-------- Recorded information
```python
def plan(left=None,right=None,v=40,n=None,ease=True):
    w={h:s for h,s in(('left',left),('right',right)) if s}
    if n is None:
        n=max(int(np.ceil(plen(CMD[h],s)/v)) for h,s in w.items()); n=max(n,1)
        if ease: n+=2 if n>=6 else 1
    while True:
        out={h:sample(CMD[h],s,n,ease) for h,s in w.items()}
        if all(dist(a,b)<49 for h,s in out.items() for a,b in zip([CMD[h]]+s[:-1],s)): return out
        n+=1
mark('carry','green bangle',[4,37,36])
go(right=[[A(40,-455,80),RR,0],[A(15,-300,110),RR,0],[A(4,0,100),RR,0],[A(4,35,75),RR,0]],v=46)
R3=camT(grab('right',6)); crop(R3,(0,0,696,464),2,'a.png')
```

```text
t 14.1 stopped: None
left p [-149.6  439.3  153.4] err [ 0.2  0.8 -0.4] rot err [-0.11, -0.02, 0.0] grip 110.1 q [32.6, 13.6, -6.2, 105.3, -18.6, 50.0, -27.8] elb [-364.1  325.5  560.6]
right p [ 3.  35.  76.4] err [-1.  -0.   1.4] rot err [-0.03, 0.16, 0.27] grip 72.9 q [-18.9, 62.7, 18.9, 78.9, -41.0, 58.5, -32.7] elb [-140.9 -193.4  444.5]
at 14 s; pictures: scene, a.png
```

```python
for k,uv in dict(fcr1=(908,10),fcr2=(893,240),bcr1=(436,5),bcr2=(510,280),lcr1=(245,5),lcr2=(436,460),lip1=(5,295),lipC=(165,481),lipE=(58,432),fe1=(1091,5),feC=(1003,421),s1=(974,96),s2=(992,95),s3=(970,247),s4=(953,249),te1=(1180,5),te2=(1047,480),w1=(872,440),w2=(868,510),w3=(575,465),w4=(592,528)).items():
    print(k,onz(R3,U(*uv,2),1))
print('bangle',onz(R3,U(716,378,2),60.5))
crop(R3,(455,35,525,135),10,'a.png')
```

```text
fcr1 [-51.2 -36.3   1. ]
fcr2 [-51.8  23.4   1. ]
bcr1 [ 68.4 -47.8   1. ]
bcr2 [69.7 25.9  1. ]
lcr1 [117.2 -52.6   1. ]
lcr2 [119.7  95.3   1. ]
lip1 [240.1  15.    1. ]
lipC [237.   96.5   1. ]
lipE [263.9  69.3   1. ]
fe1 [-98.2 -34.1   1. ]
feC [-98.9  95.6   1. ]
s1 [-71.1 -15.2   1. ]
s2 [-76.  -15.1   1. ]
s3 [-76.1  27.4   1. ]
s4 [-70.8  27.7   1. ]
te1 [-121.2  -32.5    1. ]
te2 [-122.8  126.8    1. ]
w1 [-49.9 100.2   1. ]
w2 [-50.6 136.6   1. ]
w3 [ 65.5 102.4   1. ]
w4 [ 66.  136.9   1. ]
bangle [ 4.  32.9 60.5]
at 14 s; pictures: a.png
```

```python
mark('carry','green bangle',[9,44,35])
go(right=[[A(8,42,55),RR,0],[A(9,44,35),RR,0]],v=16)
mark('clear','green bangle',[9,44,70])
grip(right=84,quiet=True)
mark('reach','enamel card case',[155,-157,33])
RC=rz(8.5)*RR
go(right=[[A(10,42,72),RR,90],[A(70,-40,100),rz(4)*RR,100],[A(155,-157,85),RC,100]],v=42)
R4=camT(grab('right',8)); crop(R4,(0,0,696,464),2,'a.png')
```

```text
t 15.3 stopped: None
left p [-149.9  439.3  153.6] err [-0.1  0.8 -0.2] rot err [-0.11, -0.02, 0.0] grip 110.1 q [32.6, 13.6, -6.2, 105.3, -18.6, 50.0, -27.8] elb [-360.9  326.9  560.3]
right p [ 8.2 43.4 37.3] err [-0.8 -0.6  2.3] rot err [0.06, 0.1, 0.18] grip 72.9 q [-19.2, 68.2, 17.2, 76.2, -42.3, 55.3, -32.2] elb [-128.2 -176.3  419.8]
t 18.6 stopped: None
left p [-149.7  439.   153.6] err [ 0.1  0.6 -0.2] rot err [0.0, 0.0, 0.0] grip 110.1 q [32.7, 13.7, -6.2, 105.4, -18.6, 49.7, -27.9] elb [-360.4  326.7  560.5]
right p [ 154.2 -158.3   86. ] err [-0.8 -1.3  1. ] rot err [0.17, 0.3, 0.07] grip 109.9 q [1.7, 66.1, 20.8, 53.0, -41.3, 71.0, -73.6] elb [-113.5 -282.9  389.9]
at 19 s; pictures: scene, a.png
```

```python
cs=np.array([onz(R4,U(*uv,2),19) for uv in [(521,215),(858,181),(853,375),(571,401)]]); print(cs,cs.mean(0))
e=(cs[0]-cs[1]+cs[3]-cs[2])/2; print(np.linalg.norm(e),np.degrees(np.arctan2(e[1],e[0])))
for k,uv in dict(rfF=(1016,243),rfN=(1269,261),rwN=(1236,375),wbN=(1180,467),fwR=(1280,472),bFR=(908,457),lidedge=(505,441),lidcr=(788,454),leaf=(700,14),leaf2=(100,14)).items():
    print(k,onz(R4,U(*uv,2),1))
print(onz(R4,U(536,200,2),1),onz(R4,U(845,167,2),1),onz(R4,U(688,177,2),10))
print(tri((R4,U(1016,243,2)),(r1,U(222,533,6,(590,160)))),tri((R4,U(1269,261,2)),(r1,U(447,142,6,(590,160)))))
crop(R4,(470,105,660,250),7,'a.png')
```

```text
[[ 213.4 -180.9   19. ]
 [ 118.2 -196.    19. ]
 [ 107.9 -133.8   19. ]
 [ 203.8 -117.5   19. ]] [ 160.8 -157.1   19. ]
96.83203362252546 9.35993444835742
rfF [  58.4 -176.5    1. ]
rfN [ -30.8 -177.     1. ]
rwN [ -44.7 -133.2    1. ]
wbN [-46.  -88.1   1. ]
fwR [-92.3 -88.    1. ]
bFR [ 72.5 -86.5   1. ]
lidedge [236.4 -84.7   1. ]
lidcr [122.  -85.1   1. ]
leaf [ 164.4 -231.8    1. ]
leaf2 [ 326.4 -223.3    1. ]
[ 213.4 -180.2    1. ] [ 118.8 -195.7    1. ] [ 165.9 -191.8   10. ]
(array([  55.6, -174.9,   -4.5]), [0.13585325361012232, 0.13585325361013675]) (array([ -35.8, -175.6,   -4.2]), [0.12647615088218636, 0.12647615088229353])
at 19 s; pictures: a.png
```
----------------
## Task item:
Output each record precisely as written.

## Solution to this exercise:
```python
def plan(left=None,right=None,v=40,n=None,ease=True):
    w={h:s for h,s in(('left',left),('right',right)) if s}
    if n is None:
        n=max(int(np.ceil(plen(CMD[h],s)/v)) for h,s in w.items()); n=max(n,1)
        if ease: n+=2 if n>=6 else 1
    while True:
        out={h:sample(CMD[h],s,n,ease) for h,s in w.items()}
        if all(dist(a,b)<49 for h,s in out.items() for a,b in zip([CMD[h]]+s[:-1],s)): return out
        n+=1
mark('carry','green bangle',[4,37,36])
go(right=[[A(40,-455,80),RR,0],[A(15,-300,110),RR,0],[A(4,0,100),RR,0],[A(4,35,75),RR,0]],v=46)
R3=camT(grab('right',6)); crop(R3,(0,0,696,464),2,'a.png')
```

```text
t 14.1 stopped: None
left p [-149.6  439.3  153.4] err [ 0.2  0.8 -0.4] rot err [-0.11, -0.02, 0.0] grip 110.1 q [32.6, 13.6, -6.2, 105.3, -18.6, 50.0, -27.8] elb [-364.1  325.5  560.6]
right p [ 3.  35.  76.4] err [-1.  -0.   1.4] rot err [-0.03, 0.16, 0.27] grip 72.9 q [-18.9, 62.7, 18.9, 78.9, -41.0, 58.5, -32.7] elb [-140.9 -193.4  444.5]
at 14 s; pictures: scene, a.png
```

```python
for k,uv in dict(fcr1=(908,10),fcr2=(893,240),bcr1=(436,5),bcr2=(510,280),lcr1=(245,5),lcr2=(436,460),lip1=(5,295),lipC=(165,481),lipE=(58,432),fe1=(1091,5),feC=(1003,421),s1=(974,96),s2=(992,95),s3=(970,247),s4=(953,249),te1=(1180,5),te2=(1047,480),w1=(872,440),w2=(868,510),w3=(575,465),w4=(592,528)).items():
    print(k,onz(R3,U(*uv,2),1))
print('bangle',onz(R3,U(716,378,2),60.5))
crop(R3,(455,35,525,135),10,'a.png')
```

```text
fcr1 [-51.2 -36.3   1. ]
fcr2 [-51.8  23.4   1. ]
bcr1 [ 68.4 -47.8   1. ]
bcr2 [69.7 25.9  1. ]
lcr1 [117.2 -52.6   1. ]
lcr2 [119.7  95.3   1. ]
lip1 [240.1  15.    1. ]
lipC [237.   96.5   1. ]
lipE [263.9  69.3   1. ]
fe1 [-98.2 -34.1   1. ]
feC [-98.9  95.6   1. ]
s1 [-71.1 -15.2   1. ]
s2 [-76.  -15.1   1. ]
s3 [-76.1  27.4   1. ]
s4 [-70.8  27.7   1. ]
te1 [-121.2  -32.5    1. ]
te2 [-122.8  126.8    1. ]
w1 [-49.9 100.2   1. ]
w2 [-50.6 136.6   1. ]
w3 [ 65.5 102.4   1. ]
w4 [ 66.  136.9   1. ]
bangle [ 4.  32.9 60.5]
at 14 s; pictures: a.png
```

```python
mark('carry','green bangle',[9,44,35])
go(right=[[A(8,42,55),RR,0],[A(9,44,35),RR,0]],v=16)
mark('clear','green bangle',[9,44,70])
grip(right=84,quiet=True)
mark('reach','enamel card case',[155,-157,33])
RC=rz(8.5)*RR
go(right=[[A(10,42,72),RR,90],[A(70,-40,100),rz(4)*RR,100],[A(155,-157,85),RC,100]],v=42)
R4=camT(grab('right',8)); crop(R4,(0,0,696,464),2,'a.png')
```

```text
t 15.3 stopped: None
left p [-149.9  439.3  153.6] err [-0.1  0.8 -0.2] rot err [-0.11, -0.02, 0.0] grip 110.1 q [32.6, 13.6, -6.2, 105.3, -18.6, 50.0, -27.8] elb [-360.9  326.9  560.3]
right p [ 8.2 43.4 37.3] err [-0.8 -0.6  2.3] rot err [0.06, 0.1, 0.18] grip 72.9 q [-19.2, 68.2, 17.2, 76.2, -42.3, 55.3, -32.2] elb [-128.2 -176.3  419.8]
t 18.6 stopped: None
left p [-149.7  439.   153.6] err [ 0.1  0.6 -0.2] rot err [0.0, 0.0, 0.0] grip 110.1 q [32.7, 13.7, -6.2, 105.4, -18.6, 49.7, -27.9] elb [-360.4  326.7  560.5]
right p [ 154.2 -158.3   86. ] err [-0.8 -1.3  1. ] rot err [0.17, 0.3, 0.07] grip 109.9 q [1.7, 66.1, 20.8, 53.0, -41.3, 71.0, -73.6] elb [-113.5 -282.9  389.9]
at 19 s; pictures: scene, a.png
```

```python
cs=np.array([onz(R4,U(*uv,2),19) for uv in [(521,215),(858,181),(853,375),(571,401)]]); print(cs,cs.mean(0))
e=(cs[0]-cs[1]+cs[3]-cs[2])/2; print(np.linalg.norm(e),np.degrees(np.arctan2(e[1],e[0])))
for k,uv in dict(rfF=(1016,243),rfN=(1269,261),rwN=(1236,375),wbN=(1180,467),fwR=(1280,472),bFR=(908,457),lidedge=(505,441),lidcr=(788,454),leaf=(700,14),leaf2=(100,14)).items():
    print(k,onz(R4,U(*uv,2),1))
print(onz(R4,U(536,200,2),1),onz(R4,U(845,167,2),1),onz(R4,U(688,177,2),10))
print(tri((R4,U(1016,243,2)),(r1,U(222,533,6,(590,160)))),tri((R4,U(1269,261,2)),(r1,U(447,142,6,(590,160)))))
crop(R4,(470,105,660,250),7,'a.png')
```

```text
[[ 213.4 -180.9   19. ]
 [ 118.2 -196.    19. ]
 [ 107.9 -133.8   19. ]
 [ 203.8 -117.5   19. ]] [ 160.8 -157.1   19. ]
96.83203362252546 9.35993444835742
rfF [  58.4 -176.5    1. ]
rfN [ -30.8 -177.     1. ]
rwN [ -44.7 -133.2    1. ]
wbN [-46.  -88.1   1. ]
fwR [-92.3 -88.    1. ]
bFR [ 72.5 -86.5   1. ]
lidedge [236.4 -84.7   1. ]
lidcr [122.  -85.1   1. ]
leaf [ 164.4 -231.8    1. ]
leaf2 [ 326.4 -223.3    1. ]
[ 213.4 -180.2    1. ] [ 118.8 -195.7    1. ] [ 165.9 -191.8   10. ]
(array([  55.6, -174.9,   -4.5]), [0.13585325361012232, 0.13585325361013675]) (array([ -35.8, -175.6,   -4.2]), [0.12647615088218636, 0.12647615088229353])
at 19 s; pictures: a.png
```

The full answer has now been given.